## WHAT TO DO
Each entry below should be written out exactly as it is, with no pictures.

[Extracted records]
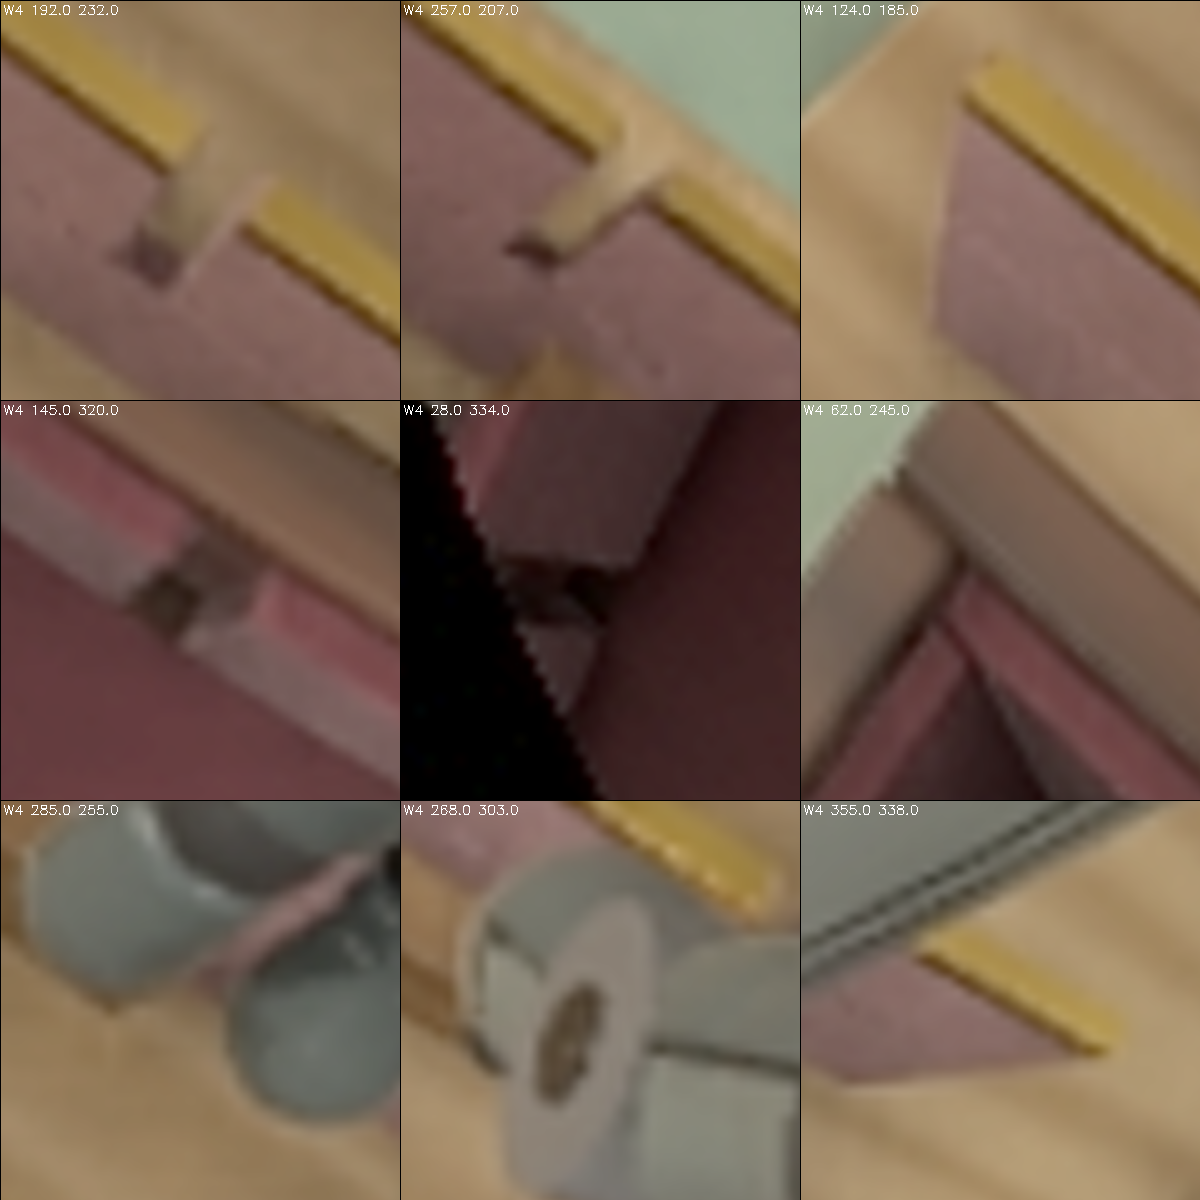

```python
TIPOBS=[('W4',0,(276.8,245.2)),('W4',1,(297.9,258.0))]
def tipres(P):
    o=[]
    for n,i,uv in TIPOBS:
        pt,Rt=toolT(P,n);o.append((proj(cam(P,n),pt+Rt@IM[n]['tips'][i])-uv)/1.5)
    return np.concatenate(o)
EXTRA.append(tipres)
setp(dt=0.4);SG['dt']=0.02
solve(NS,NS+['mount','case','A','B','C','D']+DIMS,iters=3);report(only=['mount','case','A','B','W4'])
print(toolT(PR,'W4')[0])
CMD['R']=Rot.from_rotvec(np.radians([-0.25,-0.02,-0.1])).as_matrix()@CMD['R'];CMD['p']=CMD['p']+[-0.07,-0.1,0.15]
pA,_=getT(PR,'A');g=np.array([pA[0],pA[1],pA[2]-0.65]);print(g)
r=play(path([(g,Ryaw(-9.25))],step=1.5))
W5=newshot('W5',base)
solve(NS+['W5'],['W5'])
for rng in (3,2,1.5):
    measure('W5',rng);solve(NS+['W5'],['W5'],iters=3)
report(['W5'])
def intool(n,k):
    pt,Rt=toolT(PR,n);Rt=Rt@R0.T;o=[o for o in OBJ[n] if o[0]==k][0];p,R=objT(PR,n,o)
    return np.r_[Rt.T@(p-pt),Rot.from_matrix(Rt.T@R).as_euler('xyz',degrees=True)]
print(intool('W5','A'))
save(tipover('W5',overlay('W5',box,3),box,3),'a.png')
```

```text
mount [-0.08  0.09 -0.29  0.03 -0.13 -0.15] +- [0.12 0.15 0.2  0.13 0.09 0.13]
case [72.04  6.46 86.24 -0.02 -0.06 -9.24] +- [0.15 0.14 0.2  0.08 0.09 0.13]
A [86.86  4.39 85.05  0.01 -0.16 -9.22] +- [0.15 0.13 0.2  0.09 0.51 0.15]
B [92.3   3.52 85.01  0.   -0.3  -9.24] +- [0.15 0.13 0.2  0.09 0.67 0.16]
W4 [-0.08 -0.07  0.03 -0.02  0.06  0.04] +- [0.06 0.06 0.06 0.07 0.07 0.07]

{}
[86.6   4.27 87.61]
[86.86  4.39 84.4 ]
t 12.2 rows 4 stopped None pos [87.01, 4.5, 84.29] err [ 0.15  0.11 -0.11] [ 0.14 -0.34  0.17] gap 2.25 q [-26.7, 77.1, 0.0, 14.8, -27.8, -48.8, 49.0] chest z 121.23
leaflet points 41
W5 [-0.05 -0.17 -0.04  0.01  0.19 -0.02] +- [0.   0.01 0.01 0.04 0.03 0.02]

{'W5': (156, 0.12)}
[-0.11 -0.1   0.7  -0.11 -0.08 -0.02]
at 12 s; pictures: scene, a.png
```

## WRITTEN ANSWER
```python
TIPOBS=[('W4',0,(276.8,245.2)),('W4',1,(297.9,258.0))]
def tipres(P):
    o=[]
    for n,i,uv in TIPOBS:
        pt,Rt=toolT(P,n);o.append((proj(cam(P,n),pt+Rt@IM[n]['tips'][i])-uv)/1.5)
    return np.concatenate(o)
EXTRA.append(tipres)
setp(dt=0.4);SG['dt']=0.02
solve(NS,NS+['mount','case','A','B','C','D']+DIMS,iters=3);report(only=['mount','case','A','B','W4'])
print(toolT(PR,'W4')[0])
CMD['R']=Rot.from_rotvec(np.radians([-0.25,-0.02,-0.1])).as_matrix()@CMD['R'];CMD['p']=CMD['p']+[-0.07,-0.1,0.15]
pA,_=getT(PR,'A');g=np.array([pA[0],pA[1],pA[2]-0.65]);print(g)
r=play(path([(g,Ryaw(-9.25))],step=1.5))
W5=newshot('W5',base)
solve(NS+['W5'],['W5'])
for rng in (3,2,1.5):
    measure('W5',rng);solve(NS+['W5'],['W5'],iters=3)
report(['W5'])
def intool(n,k):
    pt,Rt=toolT(PR,n);Rt=Rt@R0.T;o=[o for o in OBJ[n] if o[0]==k][0];p,R=objT(PR,n,o)
    return np.r_[Rt.T@(p-pt),Rot.from_matrix(Rt.T@R).as_euler('xyz',degrees=True)]
print(intool('W5','A'))
save(tipover('W5',overlay('W5',box,3),box,3),'a.png')
```

```text
mount [-0.08  0.09 -0.29  0.03 -0.13 -0.15] +- [0.12 0.15 0.2  0.13 0.09 0.13]
case [72.04  6.46 86.24 -0.02 -0.06 -9.24] +- [0.15 0.14 0.2  0.08 0.09 0.13]
A [86.86  4.39 85.05  0.01 -0.16 -9.22] +- [0.15 0.13 0.2  0.09 0.51 0.15]
B [92.3   3.52 85.01  0.   -0.3  -9.24] +- [0.15 0.13 0.2  0.09 0.67 0.16]
W4 [-0.08 -0.07  0.03 -0.02  0.06  0.04] +- [0.06 0.06 0.06 0.07 0.07 0.07]

{}
[86.6   4.27 87.61]
[86.86  4.39 84.4 ]
t 12.2 rows 4 stopped None pos [87.01, 4.5, 84.29] err [ 0.15  0.11 -0.11] [ 0.14 -0.34  0.17] gap 2.25 q [-26.7, 77.1, 0.0, 14.8, -27.8, -48.8, 49.0] chest z 121.23
leaflet points 41
W5 [-0.05 -0.17 -0.04  0.01  0.19 -0.02] +- [0.   0.01 0.01 0.04 0.03 0.02]

{'W5': (156, 0.12)}
[-0.11 -0.1   0.7  -0.11 -0.08 -0.02]
at 12 s; pictures: scene, a.png
```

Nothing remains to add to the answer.